Up front, the instrument panel is functional and neatly laid-out. I'd prefer a higher quality of material selection on the dashboard, and I rail in vain against the fake wood trim, but I like where everything is placed and operation was simple and intuitive. My test vehicle came with optional touch-screen navigation ($2,145), which I highly recommend. It's well-integrated with other control functions, and works wonderfully.

On the Road

You can't hide bulk, and at 4,955 lbs, Outlook is one bulky crossover. Those pounds show up every time you step on the gas, every time you brake and every time you turn the steering wheel. Four-wheel independent suspension with a direct-acting front stabilizer bar helps to keep body roll under control. The ride is smooth and quiet, but Outlook steers like a truck, and the driving position is more school bus than sports car. With a 40' turning circle, you'll be doing K turns on suburban streets, and parking at the mall is a calculated affair. I never had fun behind the wheel -- I admit that that's not really the goal of this vehicle anyway.

Under the hood lurks a 3.6 liter V6 that produces 275 hp and 251 lb-ft of torque on regular unleaded gas. GM's new six-speed automatic transmission is the only option, and it's a good one. You get smooth shifts, quiet operation and really refined performance -- nice. My test vehicle had all-wheel drive, and there's also a front-wheel drive version available.

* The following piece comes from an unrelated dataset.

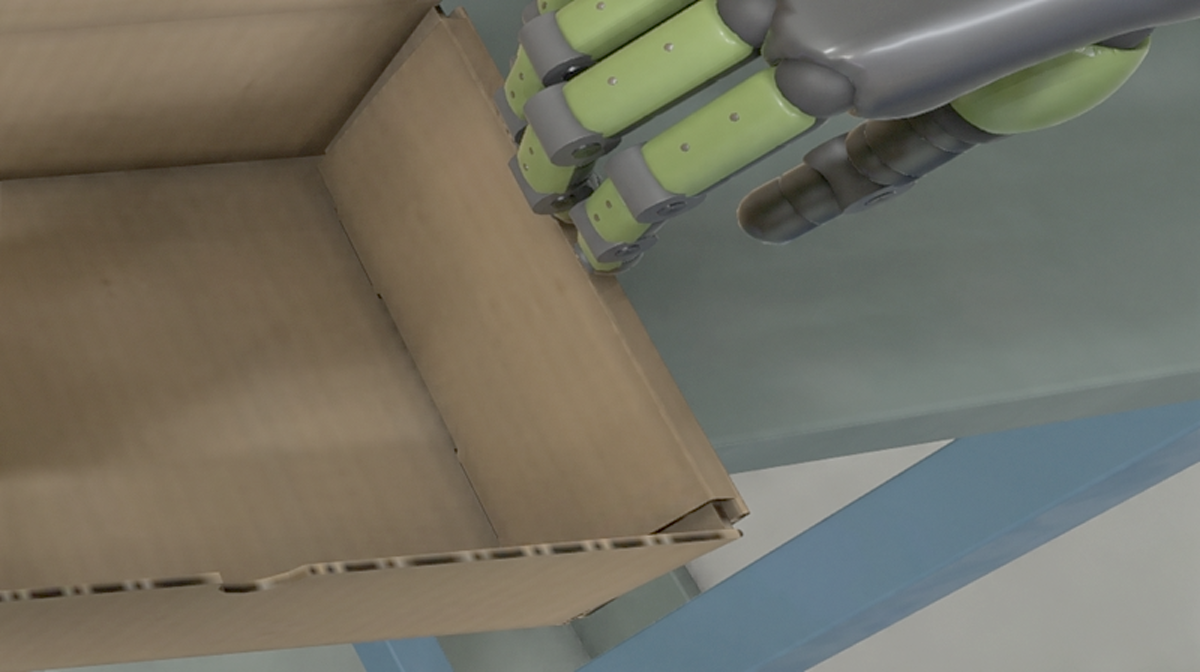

When you head out on that road trip, you can load up 1443 lbs of passengers and cargo. If you carry seven passengers, make sure they don't average over 200 lbs each; with eight passengers, they have to be under 180. Maybe that's not an issue in your family -- it is in mine. You can even tow up to 4500 lbs with your Outlook (though I wouldn't advise it if you're carrying a full load of 200 pounders). There's room for 19.7 cubic feet of luggage behind the third row, 68.9 cubic feet with the third row folded and 116.9 cubic feet with second and third rows folded.

Journey's End

Different than Enclave and Acadia, but still the same.

Photo © Jason Fogelson
I got a mild case of sticker shock when I saw the price of my test vehicle -- over $38,000 for a Saturn? -- but it was a top-of-the-line, loaded version with leather ($1,275), a convenience package ($1,045), advanced audio ($510), a trailering package ($425) and other options. The base XE model with front-wheel drive starts at $27,990 ($4,300 less than the AWD XR), so I might have to start building my Outlook on that foundation, and live without a few luxuries so that I could afford the navigation system. I would also look at the GMC Acadia (starting at $29,495) and Buick Enclave (starting at $32,790), and see if I was willing to pony up more bucks for snazzier styling on the same platform.

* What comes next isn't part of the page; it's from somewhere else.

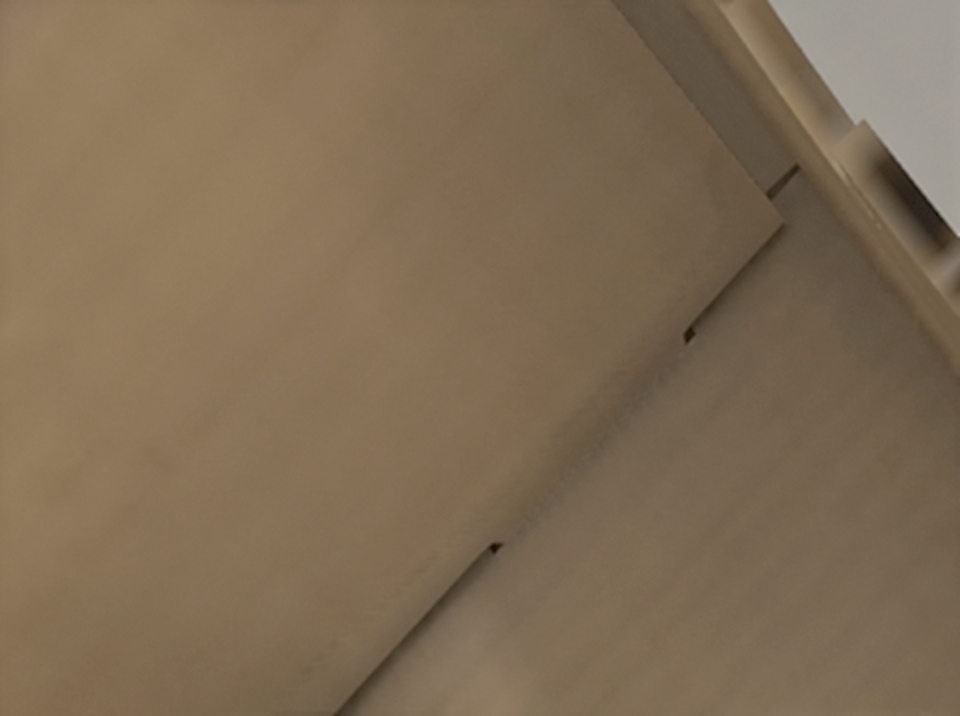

I'd also look at the competition. There's the excellent Honda Pilot and the superb Toyota Highlander (which has the advantage of an available hybrid powerplant). The Ford Freestyle and Chrysler Pacifica are stylish family haulers, and the Mazda CX-9 is a slightly sportier solution to the equation. If I really needed all that space, I might consider a full-sized SUV like the Chevy Suburban or Toyota Sequoia. I might even (gasp) look at minivans, like the Toyota Sienna and Nissan Quest. Yes, there is still a place in this world for the minivan.

When faced with global competition, I think GM is taking a wise tack and making sure that they're on solid ground on the home front. The Saturn Outlook is obviously a vehicle designed for American tastes, needs and roads. If it suits your needs, it is a smartly designed and engineered vehicle that will certainly be up to the task.